Karadeniz’in en batısında onlarca yıldır denizcilere kılavuzluk eden İğneada Feneri, Kırklareli’nin Demirköy ilçesine bağlı İğneada beldesinin ucunda yükseliyor. Belde merkezinden 4 kilometre mesafede bulunan tarihi fener, kıyı güvenliğine büyük önem veren Sultan Abdülmecit döneminde inşa ettirilmiş. Fransızların imzasını taşıması sebebiyle günümüzde hâlen halk arasında Fransız Feneri olarak adlandırılıyor. 1866 yılından beri ayakta duran İğneada Feneri’nin ışığı, hele ki inşa edildiği dönem göz önünde bulundurulursa, hakikaten çok güçlü. Eskiden gaz yağı ile aydınlatılan yapı, günümüzde güçlü ampuller ve yansıtıcılar sayesinde 20 mil uzağı bile aydınlatabiliyor.
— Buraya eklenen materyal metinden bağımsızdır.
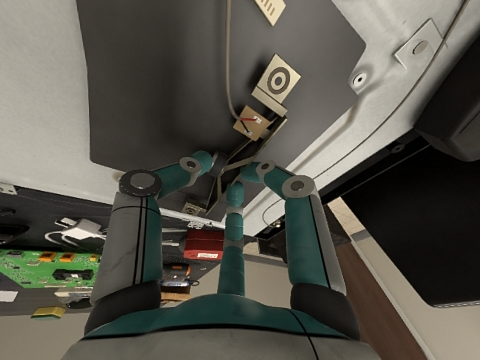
Karadeniz’in hırçın dalgaları ve sürprizli yapısı düşünülürse, İğneada Feneri’nin ışığının denizciler için ne kadar büyük önem taşıdığı ortada. Denizden yüksekliği 44 metreye ulaşan yapı, yıllardır Kıyı Emniyeti Genel Müdürlüğü bünyesinde ve ulusal miras statüsüyle koruma altında. Buradan manzara, tahmin edebileceğiniz üzere nefes kesici. Feneri yakından görmeye gelen ziyaretçilerin manzaranın da tadını doyasıya çıkarabilmesi için, yapının hemen altına küçük ve salaş bir kafe açılmış. Dilerseniz burada keyifli bir çay ya da kahve molası verebilir, bu esnada Karadeniz’in engin mavisine dalabilirsiniz. Ancak bu bölge epey rüzgarlı olabiliyor, bizden söylemesi.
İğneada Feneri’nin ışığının asırlardır kesilmemiş olması, kolektif bir emeğin ürünü. Örneğin, Selvet Nine, küçük yaşta gelin geldiği İğneada’da, eşi Osman Bey’in vefatından sonra 14 sene boyunca feneri bizzat çalıştırmış. Hatta kızlarından birini de bu tarihi yapının içinde dünyaya getirmiş. Bunca zorluk içinde bile denizi aydınlatma görevini üstlenen fener, bugün biraz bakımsız kalmış olsa da hâlen çok etkileyici bir görünüme sahip. İğneada’nın doğal güzelliklerini yakından görmek için, siz de tarihi deniz fenerinin yanı başında biraz soluklanabilir ve kendinizi manzaranın büyüleyiciliğine bırakabilirsiniz.